Famula v Kiewit-Weeks-Massman AJV
2026 NY Slip Op 03065
May 14, 2026
Appellate Division, First Department
Published by New York State Law Reporting Bureau pursuant to Judiciary Law § 431.
This decision is uncorrected and subject to revision before publication in the Official Reports.
Thomas Famula et al., Plaintiffs-Appellants,
v
Kiewit-Weeks-Massman AJV et al., Defendants-Respondents.
Decided and Entered: May 14, 2026
Index No. 31087/18|Appeal No. 6620|Case No. 2025-02482|
Before: Webber, J.P., González, Pitt-Burke, Higgitt, Hagler, JJ.
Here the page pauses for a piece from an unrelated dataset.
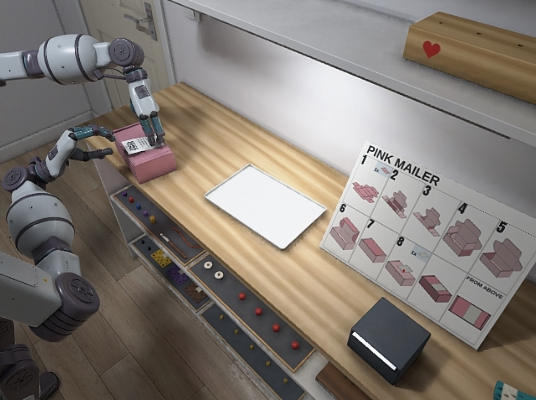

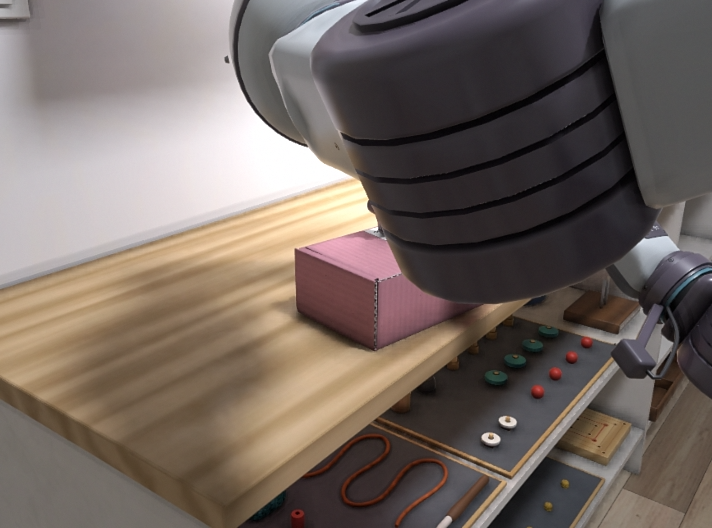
Fortunato & Fortunato, P.L.L.C., Brooklyn (Louis A. Badolato of counsel), for appellants.
Salmon, Ricchezza, Singer & Turchi LLP, New York (Ronald L. Daugherty of counsel), for respondents.
Order, Supreme Court, Bronx County (Elizabeth A. Taylor, J.), entered March 13, 2025, which, to the extent appealed from as limited by the briefs, granted defendants' motion for summary judgment dismissing the Labor Law § 241(6) claim insofar as predicated on Industrial Code (12 NYCRR) §§ 23-1.7(e)(1) and (2), and 23-1.22(b)(1), (2) and (3), and denied plaintiffs' cross-motion for partial summary judgment on the same portions of that claim, unanimously affirmed, without costs.
The court properly found that the accident did not take place in a "passageway" within the meaning of Industrial Code § 23-1.7(e)(1) (see Quigley v Port Auth. of N.Y. & N.J., 168 AD3d 65, 67-68 [1st Dept 2018]). The evidence shows that plaintiff was walking on an outdoor deck that was temporarily constructed on the water to allow workers to demolish a bridge using heavy equipment such as cranes. Thus, the accident occurred in a "working area[ ]" under Industrial Code § 23-1.7(e)(2) (see Smith v Hines GS Props., Inc., 29 AD3d 433, 433 [1st Dept 2006]). However, the small, raised piece of square plywood over which plaintiff tripped, which was fastened to the deck's wood plank surface to cover a hole, was not "dirt," "debris," "scattered tools and materials," or a "sharp projection[ ]" as required by the provision (see Purcell v Metlife Inc., 108 AD3d 431, 432 [1st Dept 2013]; Dalanna v City of New York, 308 AD2d 400, 401 [1st Dept 2003]).
The court also properly found that Industrial Code § 23-1.22(b)(1), (2) and (3), which regulate the structural integrity of runways and ramps themselves, did not apply to the defect alleged here (see e.g. Purcell, 108 AD3d at 433). Furthermore, Industrial Code § 23-1.22(b)(2) concerns runways and ramps constructed for the use of "persons only."
Defendants' arguments that the Labor Law § 200 claim should be dismissed are not properly before this Court, as they have not filed a notice of appeal (see Ragoo v Port Auth. of N.Y. & N.J., 226 AD3d 444, 445 [1st Dept 2024]).
THIS CONSTITUTES THE DECISION AND ORDER OF THE SUPREME COURT, APPELLATE DIVISION, FIRST DEPARTMENT.